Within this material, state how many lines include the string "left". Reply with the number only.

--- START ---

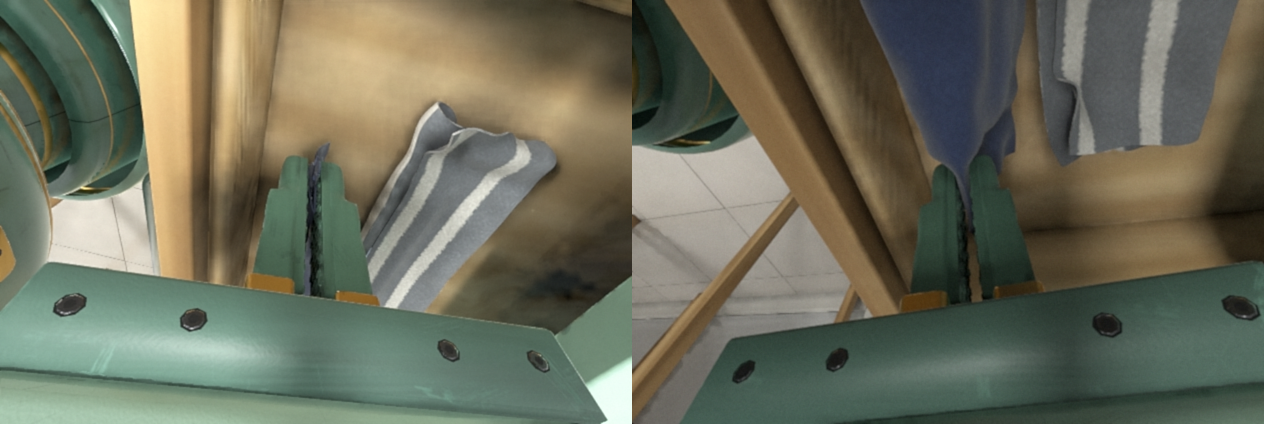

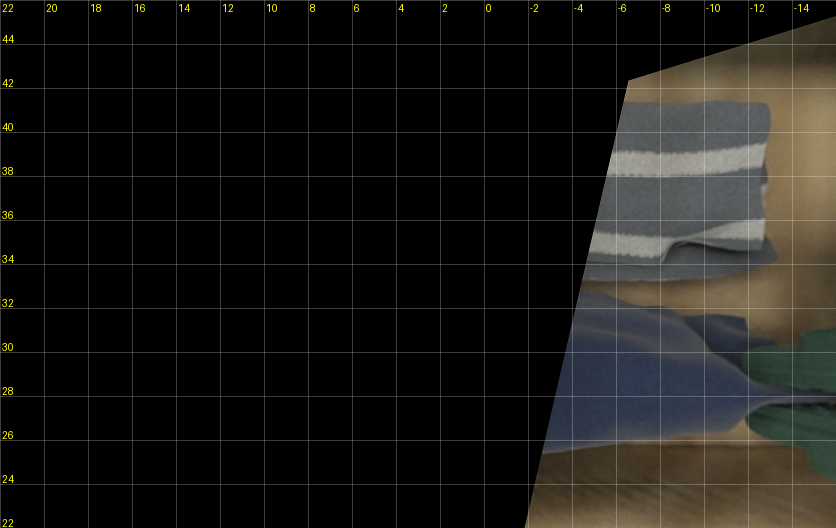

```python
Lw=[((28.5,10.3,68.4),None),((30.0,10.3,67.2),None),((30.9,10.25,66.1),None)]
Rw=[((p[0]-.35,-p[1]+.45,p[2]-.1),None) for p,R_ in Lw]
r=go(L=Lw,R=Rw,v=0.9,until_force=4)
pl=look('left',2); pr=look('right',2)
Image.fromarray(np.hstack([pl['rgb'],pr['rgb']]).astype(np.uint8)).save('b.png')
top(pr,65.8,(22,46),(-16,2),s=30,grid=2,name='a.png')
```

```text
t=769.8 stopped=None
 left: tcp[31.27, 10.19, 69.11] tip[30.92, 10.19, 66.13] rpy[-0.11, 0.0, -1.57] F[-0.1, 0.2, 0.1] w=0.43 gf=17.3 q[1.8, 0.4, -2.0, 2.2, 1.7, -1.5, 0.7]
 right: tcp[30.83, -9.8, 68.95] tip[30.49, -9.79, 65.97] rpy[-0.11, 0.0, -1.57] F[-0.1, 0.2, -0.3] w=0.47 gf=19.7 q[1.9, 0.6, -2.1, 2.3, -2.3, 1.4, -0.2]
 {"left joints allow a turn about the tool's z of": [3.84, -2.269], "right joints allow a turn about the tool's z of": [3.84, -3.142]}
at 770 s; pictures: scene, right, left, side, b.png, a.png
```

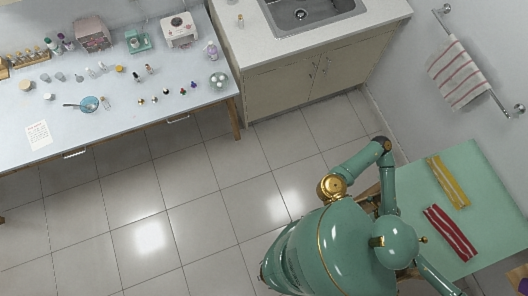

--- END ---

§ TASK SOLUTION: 4